Josée Legault Mercredi, 22 avril 2020 05:00 - Ces dernières années, c’est tout l’édifice des services sociaux aux personnes vulnérables qui s’est écroulé sous nos yeux. Sur la photo, le désormais tristement célèbre CHSLD Herron.
https://www.journaldemontreal.com/2020/04/22/rebatir-le-prendre-soin
Dans plusieurs CHSLD et rési-dences privées pour personnes âgées, la crise de la COVID-19 n’est plus une crise. C’est une catastrophe pleine et entière. Une catastrophe qui n’a rien de naturel.
J’en expliquais hier certains des facteurs en amont.
Les deux principaux étant les années d’austérité libérale et les effets toxiques des « réformes » Barrette.
En ultra-centralisant le système de santé, l’ex-ministre Gaétan Barrette l’a rendu dysfonctionnel, non imputable et déshumanisé. Le constat est indéniable---.
Cette déconstruction est celle du « prendre soin » des Québécois, ce contrat social et politique qui nous liait tous depuis la Révolution tranquille.
Gravement négligés depuis des années, les CHSLD, leurs employés et leurs résidents, âgés ou adultes handicapés, en sont aujourd’hui les plus durement frappés.
Ce désastre annoncé découle aussi d’un autre pan majeur des régimes Charest et Couillard-Barrette. Soit l’affaiblissement continu des services sociaux au profit de la canalisation des ressources de l’État vers les hôpitaux et la médecine spécialisée. Ce qu’on appelle l’hospitalo-centrisme.
Vérité
Face à la COVID-19, l’érosion du « prendre soin » des gens éclate au grand jour dans des CHSLD et résidences privées devenus de dangereux foyers d’éclosion.
La vérité est qu’elle mine aussi l’ensemble des services sociaux aux personnes fragiles ou vulnérables, tous âges confondus.
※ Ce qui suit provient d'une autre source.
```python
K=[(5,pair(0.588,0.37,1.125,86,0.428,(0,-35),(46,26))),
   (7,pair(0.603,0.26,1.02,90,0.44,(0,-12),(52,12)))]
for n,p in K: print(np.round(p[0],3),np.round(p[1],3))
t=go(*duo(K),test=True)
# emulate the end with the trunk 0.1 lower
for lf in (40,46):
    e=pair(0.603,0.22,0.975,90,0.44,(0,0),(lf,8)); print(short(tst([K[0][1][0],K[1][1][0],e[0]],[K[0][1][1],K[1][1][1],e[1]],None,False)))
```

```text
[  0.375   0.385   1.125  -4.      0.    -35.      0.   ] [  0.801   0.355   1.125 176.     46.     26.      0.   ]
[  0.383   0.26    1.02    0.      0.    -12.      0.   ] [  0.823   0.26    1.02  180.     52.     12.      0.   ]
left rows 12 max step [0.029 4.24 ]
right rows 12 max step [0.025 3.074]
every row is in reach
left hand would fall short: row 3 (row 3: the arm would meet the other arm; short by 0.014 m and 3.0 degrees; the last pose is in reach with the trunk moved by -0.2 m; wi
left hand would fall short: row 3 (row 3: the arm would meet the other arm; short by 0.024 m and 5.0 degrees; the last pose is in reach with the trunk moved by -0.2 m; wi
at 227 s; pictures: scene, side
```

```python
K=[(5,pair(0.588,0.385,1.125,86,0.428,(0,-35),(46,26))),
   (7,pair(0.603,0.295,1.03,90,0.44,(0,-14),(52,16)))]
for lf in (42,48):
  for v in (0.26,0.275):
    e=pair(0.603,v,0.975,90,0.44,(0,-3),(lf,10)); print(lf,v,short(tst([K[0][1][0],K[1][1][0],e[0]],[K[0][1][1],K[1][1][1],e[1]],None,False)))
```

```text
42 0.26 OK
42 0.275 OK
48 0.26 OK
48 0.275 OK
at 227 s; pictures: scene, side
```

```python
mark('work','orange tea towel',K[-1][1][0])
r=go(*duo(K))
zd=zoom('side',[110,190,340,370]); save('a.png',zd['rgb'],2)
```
La mort violente de la « fillette de Granby » nous l’a montré pour la Direction de la protection de la jeunesse (DPJ).
Les services aux personnes handicapées intellectuelles ou physiques ont également été réduits radicalement.
Et que dire des CLSC, vidés au fil du temps de leurs services de première ligne ?
À son arrivée au pouvoir en 2014, Gaétan Barrette s’était même permis de jeter aux orties le projet d’assurance-autonomie de l’ex-ministre péquiste de la Santé Réjean Hébert.
Ce projet novateur visait la création d’un fonds consacré aux soins à domicile pour les personnes en perte d’autonomie, tous âges et conditions confondus.
Reconstruire
Ça coûterait trop cher, avait lancé le Dr Barrette du haut de sa tour déconnectée du réel.
Des milliards, il en trouverait néanmoins des liasses pour la médecine spécialisée.
En fait, ces dernières années, c’est tout l’édifice des services sociaux qui s’est écroulé sous nos yeux.
Les meilleures pratiques de par le monde nous montrent pourtant qu’ils constituent la première et la plus solide des assises pour des populations plus en santé et une meilleure réduction des inégalités.
Certaines voix nous disent toutefois qu’en pleine débâcle, le temps n’est pas à en cerner les causes. Qu’il faut se taire et se « serrer les coudes ». Au contraire.
C’est parce qu’on est en pleine crise que les failles béantes de notre système de santé et de services sociaux sont exposées à vif. Si l’on veut faire mieux à l’avenir, il faut aussi les regarder maintenant.
Au gouvernement comme dans la société civile, notre capacité à rebâtir ce que ces réformes délirantes ont détruit dépendra aussi de notre capacité de refuser le déni. Se serrer les coudes, c’est aussi ça. Si pour le faire, nous attendons d’avoir fini de compter les morts, nous risquons d’oublier.